I still remember where I was when I heard about the Merrimack Valley natural gas explosions. Still new to Massachusetts, I had to excuse myself from my college dining hall conversation and resort to Google Maps to figure out if my sister lived in the danger zone. We were lucky – my twin wasn’t among the more than 50,000 people who were displaced when a failure in natural gas infrastructure triggered a string of explosions and fires that devastated the region and killed a teenager.
Unfortunately, that didn’t mean either of us were safe from the toxic impact of fossil fuels.
Fossil Fuel Disasters Are Deadly for the Environment and for People
As nightmarish as it was, the Merrimack Valley catastrophe doesn’t rank among the worst fossil fuel disasters even in recent memory. Fossil fuels like oil, gas, and coal are combustible, toxic, and absolutely everywhere, posing a danger to those who work with them and those who use them – which covers just about everyone in the United States.
The Exxon Valdez spill famously devastated an entire coast, with brutal ripple effects ranging from hundreds of thousands of dead seabirds to Alaskan Indigenous tribes losing their subsistence hunting and gathering traditions. In 2010, the Deepwater Horizon oil rig explosion killed 11 people and released so much oil into the Gulf of Mexico that sticky balls of tar fouled beaches for years after. The same year, a coal mine explosion in West Virginia killed 29 workers.
These stories aren’t outliers. Data are hard to come by, but between 1968 and 2011, fossil fuel accidents claimed the lives of almost 5,000 Americans and uncountable wildlife.
Fossil Fuel Pollution Is Dangerous, Too
While catastrophic explosions capture headlines, fossil fuel pollution is a quieter and more dangerous killer. Air pollution kills more than 100,000 Americans every year. Not all of that pollution is from fossil fuels, but another study found that coal alone accounts for an average of 43,000 deaths per year in the U.S. For communities near busy, congested streets, tailpipe pollution from gas-powered cars can lead to elevated risks of asthma, heart attacks, strokes, and more.
Fossil Fuels Hurt Some Communities More Than Others
Historically, fossil fuel companies have mostly built their most hazardous infrastructure in lower-income communities of color, which have less power to fight back. These plants, terminals, refineries, and more have an outsized negative impact on the most vulnerable populations. When the facilities release toxic fumes, leak dangerous chemicals into the groundwater, or break down in more spectacular ways, it’s not the mostly wealthy white facility owners who suffer as a result.

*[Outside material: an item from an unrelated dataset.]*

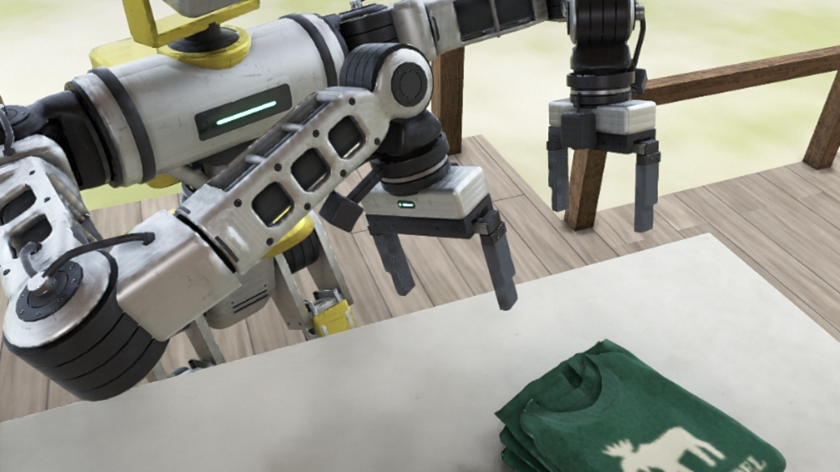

The people with the riskiest jobs in the fossil fuel industry – the coal miners, oil rig workers, and people with similar positions – are more likely to be working class as well. Whether they’re developing black lung from coal mining jobs, braving horrendous working conditions on oil rigs, or falling victim to one of the many disasters described above, the fossil fuel industry is a brutal place to work.
And all of these terrible impacts of fossil fuels don’t include what’s likely the most dangerous impact of them all – climate change, which is overheating the planet and raising sea levels.
Renewable Energy Offers Hope
Recently, a turbine blade broke and fell off an offshore wind turbine that was part of the Vineyard Wind project. Debris from the blade has washed ashore on nearby beaches and temporarily halted tourism. Vineyard Wind must move forward with transparency, accountability, and a commitment to preventing any incident like this in the future.
While this is unequivocally a harm to the environment, it also plainly pales in comparison to the damage done by fossil fuels. No one was killed or even injured in the incident. There’s no evidence that marine life has been harmed. This was the first incident of its kind in New England’s growing offshore wind infrastructure.
This accident signals a need for ongoing caution, not a U-turn. Fossil fuel infrastructure puts people and communities in obvious peril. Clean energy isn’t perfect – no source of energy is – but it’s a clear and enormous improvement on what we have. Even beyond countering the deadly threat of climate change, an equitable transition to renewable energy will save lives.